Principali Aree Tematiche dell'Igiene della Nutrizione

  • Definizione ed obiettivi e principali problematiche di Sanità Pubblica
  • Modelli e strumenti dell'epidemiologia nutrizionale; concetti generali; misure di associazione ed effetto; bias, errore e qualità dei dati; studi osservazionali e sperimentali.
  • Epidemiologia molecolare delle malattie infettive e delle malattie cronico-degenerative. Biomarcatori.
  • Dieta e salute, dall'epidemiologia alla prevenzione delle malattie associate alla nutrizione.
  • Influenza degli alimenti sul benessere e sulla prevenzione delle malattie.
  • Dieta Mediterranea e LG CREA
  • Piramide alimentare
  • Dieta per una corretta alimentazione
  • La sorveglianza nutrizionale quale strumento di prevenzione: controllo delle patologie cronico-degenerative con fattore di rischio dietetico, Controllo dei fattori di rischio dietetico, Controllo di alcuni aspetti dello stile di vita
  • Educazione alimentare nel bambino finalizzata alla diffusione delle conoscenze di stili di vita corretti.
  • BMI
  • Prodotti alimentari destinati a un'alimentazione particolare
  • Malnutrizione da carenza e da eccesso di principi alimentari ed effetti sulla salute
  • Interazione tra malnutrizione e infezione
  • Epidemiologia dell'obesità
  • Malattie cardiovascolari
  • Diabete e ipertensione arteriosa
  • Tumori e alimentazione
  • Osteoporosi
  • Disordini causati da carenza di iodio
  • Anemia da carenza di ferro
  • Carie dentaria
  • Qualità totale degli alimenti. L’acqua come alimento
  • Presenza di sostanze estranee negli alimenti ed effetti sulla salute
  • natura delle sostanze estranee (additivi volontari, involontari e contaminanti)
  • Alimenti e nutrizione: impatto sulla risposta immunitaria
  • Il sistema immunitario associato alle mucose
  • Reazioni avverse agli alimenti: definizione, rischi e conseguenze di allergie e intolleranze
  • Microbiota, probiotici, prebiotici e simbionti
  • Contaminazioni microbiche degli alimenti, metodi per la valutazione. Frodi sanitarie e salute pubblica e frodi commerciali e diritti/danno del consumatore.
  • Ristorazione collettiva- Linee di indirizzo nazionale
  • Il controllo per la sicurezza alimentare
  • Analisi, valutazione e gestione del rischio alimentare
  • Controllo ufficiale (Il Servizio di Sorveglianza degli alimenti e della Nutrizione (SIAN)
  • Autocontrollo
  • Regolamenti comunitari.
  • Healt claim: regolamento
  • RASFF
  • Antibiotico-resistenza e sicurezza alimentare.
  • I contaminanti della catena alimentare e i riflessi sulla salute dell'uomo.
  • Garanzie igienico-sanitarie nel settore degli alimenti
  • Autorità europea per la sicurezza alimentare (EFSA) e i Sistemi di Allerta dell'Unione Europea. Sistema HACCP e applicazione pratica.
  • Codex Alimentarius e manuali di corretta prassi igienica
  • Libro Bianco
  • I regolamenti CE del Pacchetto Igiene
  • Tracciabilità e rintracciabilità
  • Nuovi procedimenti impiegati nell'industria conserviera
  • Il controllo ufficiale del Reg. CE 625/2017
  • Reg.CE 2073/2005
  • La legislazione sull'etichettatura: Reg CE 1169/2011 e sicurezza del consumatore. Allergeni che rientrano nella normativa.
  • Igiene ambientale e sicurezza alimentare
  • Controllo degli ambienti di lavorazione degli alimenti (campionamento aria, superfici, macchinari)
  • procedure per la sanizzazione di ambienti destinati alla lavorazione degli alimenti
  • Challeng test

Quali sono i tre pilastri dell’igiene alimentare?
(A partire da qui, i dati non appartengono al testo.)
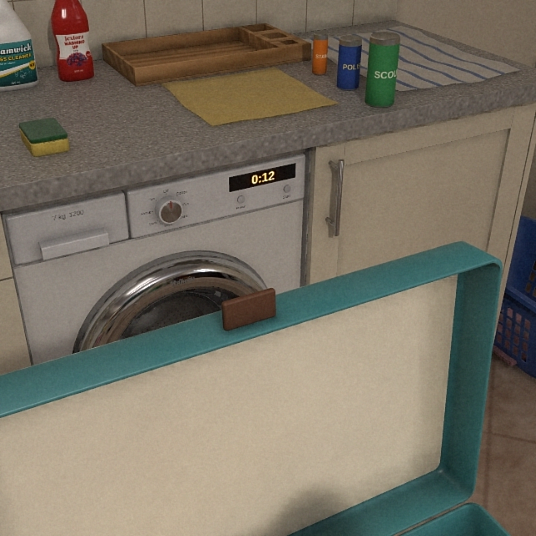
La normativa di riferimento in materia di igiene e sicurezza alimentare è basata su tre regolamenti principali, comunemente chiamati “pacchetto igiene”, e sono:

  • Regolamento (CE) 852/2004, relativa all’igiene dei prodotti alimentari;
  • Regolamento (CE) 853/2004, in materia di igiene degli alimenti di origine animale;
  • Regolamento (CE) 854/2004, che stabilisce le norme specifiche per l’organizzazione di controlli ufficiali sui prodotti di origine animale destinati al consumo umano.
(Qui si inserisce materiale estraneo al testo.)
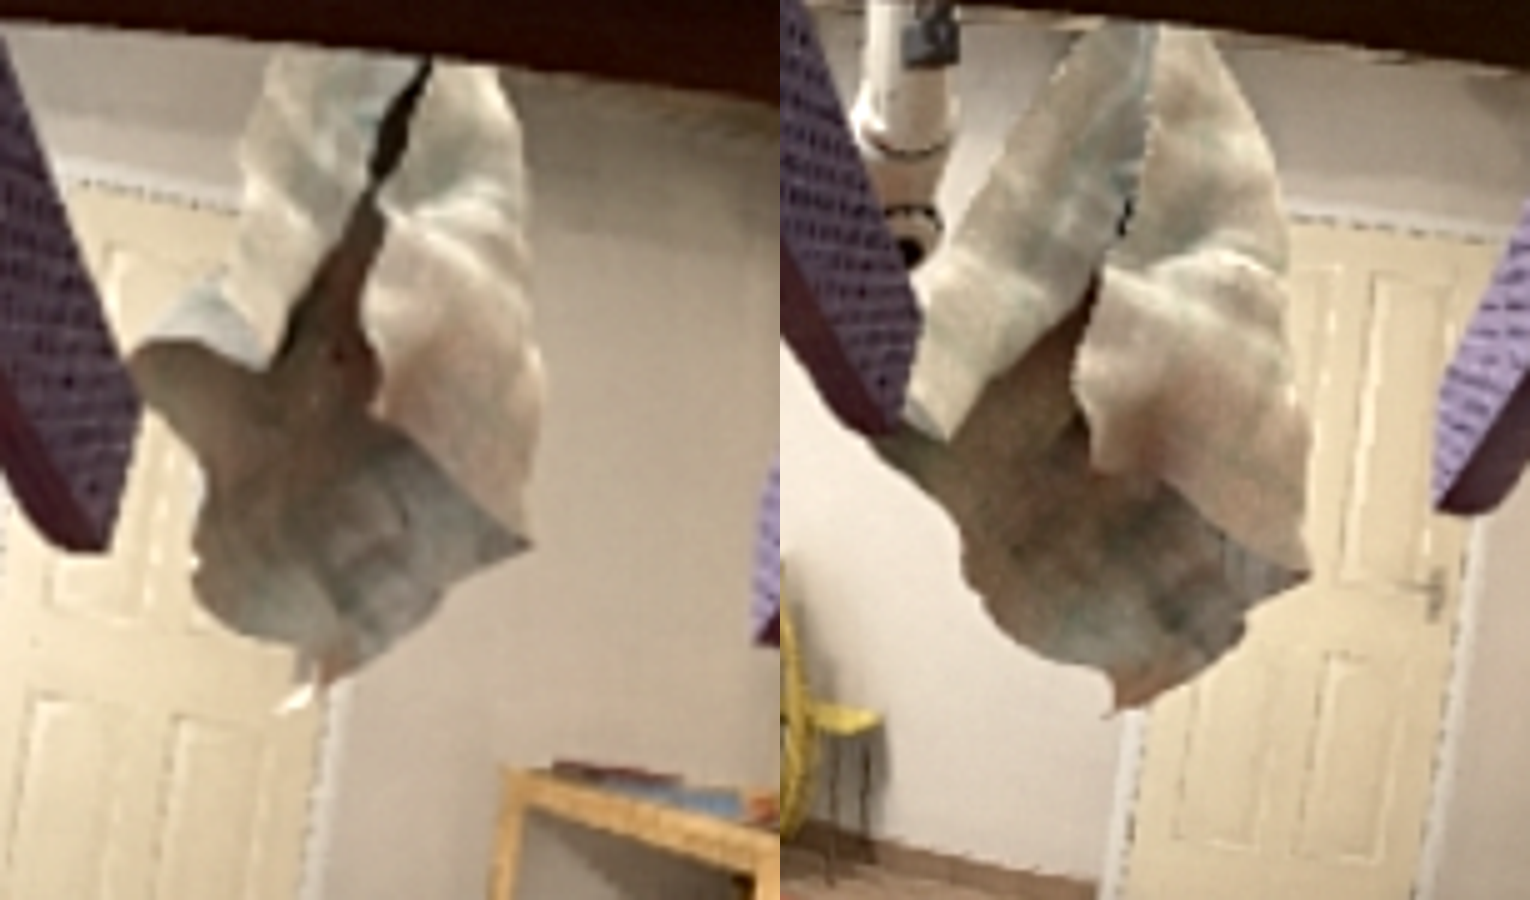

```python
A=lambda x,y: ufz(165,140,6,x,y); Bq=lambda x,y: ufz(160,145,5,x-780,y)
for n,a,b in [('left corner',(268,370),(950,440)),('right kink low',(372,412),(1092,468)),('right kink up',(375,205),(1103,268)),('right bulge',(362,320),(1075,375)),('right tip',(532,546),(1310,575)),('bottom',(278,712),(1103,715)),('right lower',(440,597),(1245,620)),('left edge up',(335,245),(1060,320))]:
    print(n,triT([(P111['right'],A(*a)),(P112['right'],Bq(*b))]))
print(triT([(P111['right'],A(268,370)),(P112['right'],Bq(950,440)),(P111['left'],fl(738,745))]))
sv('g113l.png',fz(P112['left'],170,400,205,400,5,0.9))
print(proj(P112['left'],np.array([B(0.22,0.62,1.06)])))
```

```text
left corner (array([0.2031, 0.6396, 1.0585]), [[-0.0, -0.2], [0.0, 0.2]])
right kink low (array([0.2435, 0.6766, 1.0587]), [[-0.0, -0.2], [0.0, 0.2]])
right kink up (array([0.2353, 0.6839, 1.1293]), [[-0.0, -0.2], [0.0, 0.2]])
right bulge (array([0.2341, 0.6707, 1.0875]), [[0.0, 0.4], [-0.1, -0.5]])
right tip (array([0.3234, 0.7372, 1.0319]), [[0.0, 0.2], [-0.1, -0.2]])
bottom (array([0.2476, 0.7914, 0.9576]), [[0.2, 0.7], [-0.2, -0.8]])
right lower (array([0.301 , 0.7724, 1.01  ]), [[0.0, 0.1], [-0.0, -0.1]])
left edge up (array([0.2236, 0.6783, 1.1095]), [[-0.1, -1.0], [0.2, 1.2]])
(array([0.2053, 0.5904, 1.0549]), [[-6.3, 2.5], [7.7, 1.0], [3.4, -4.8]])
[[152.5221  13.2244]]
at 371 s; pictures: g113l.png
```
Rischi Dovuti alla Mancanza di Igiene Alimentare

La mancanza dell’applicazione di corrette prassi igieniche nel settore alimentare può causare lo sviluppo di microrganismi dannosi per la salute.
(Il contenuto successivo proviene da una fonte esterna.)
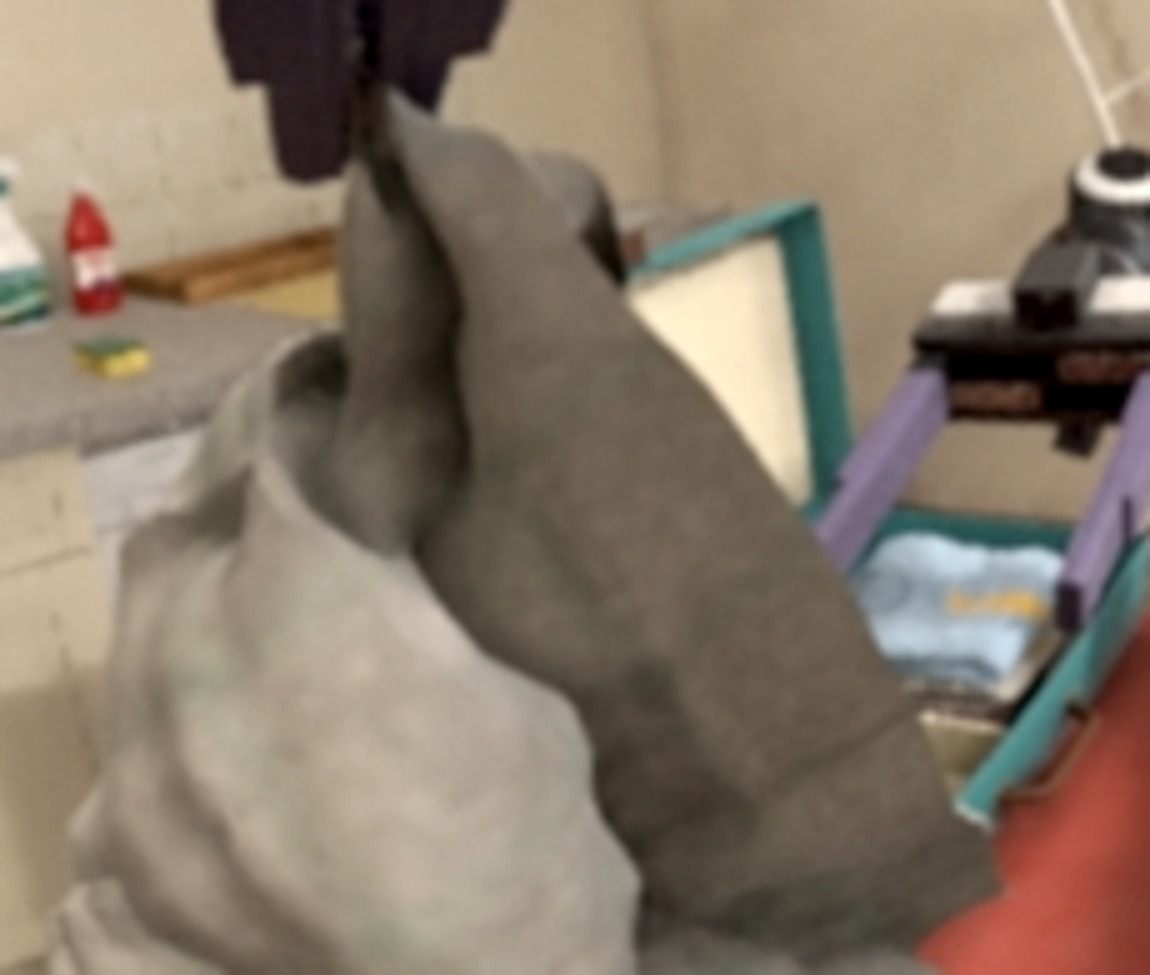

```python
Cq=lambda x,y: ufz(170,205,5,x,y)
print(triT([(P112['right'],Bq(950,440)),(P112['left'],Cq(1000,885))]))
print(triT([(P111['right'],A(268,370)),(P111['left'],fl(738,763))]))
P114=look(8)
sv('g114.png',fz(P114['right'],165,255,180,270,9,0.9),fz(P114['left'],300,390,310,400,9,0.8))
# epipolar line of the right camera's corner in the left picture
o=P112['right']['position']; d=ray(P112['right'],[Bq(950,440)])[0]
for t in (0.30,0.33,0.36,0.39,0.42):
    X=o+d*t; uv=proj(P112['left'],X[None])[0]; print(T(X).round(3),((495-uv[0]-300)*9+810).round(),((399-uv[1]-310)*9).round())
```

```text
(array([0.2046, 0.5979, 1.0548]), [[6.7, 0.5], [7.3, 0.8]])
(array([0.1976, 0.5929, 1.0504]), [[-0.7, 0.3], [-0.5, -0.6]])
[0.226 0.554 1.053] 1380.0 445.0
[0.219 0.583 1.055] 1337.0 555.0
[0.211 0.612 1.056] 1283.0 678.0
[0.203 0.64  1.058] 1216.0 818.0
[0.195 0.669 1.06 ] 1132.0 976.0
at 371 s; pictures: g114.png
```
  • Intossicazioni alimentari: Causate dall’ingestione di alimenti contaminati da batteri, virus o tossine. Sintomi comuni includono nausea, vomito, diarrea e crampi addominali.
  • Infezioni alimentari: Provocate da batteri come Salmonella, Escherichia coli e Listeria, che possono portare a gravi problemi di salute come febbre alta, diarrea severa e, in alcuni casi, complicazioni fatali.
  • Tossinfezioni alimentari: Una combinazione di intossicazione e infezione, causata dall’ingestione di alimenti contenenti batteri che producono tossine nel corpo umano.
  • Allergie alimentari: La presenza di allergeni non dichiarati negli alimenti può provocare reazioni allergiche nei consumatori sensibili, che vanno da sintomi lievi come eruzioni cutanee a reazioni gravi come lo shock anafilattico.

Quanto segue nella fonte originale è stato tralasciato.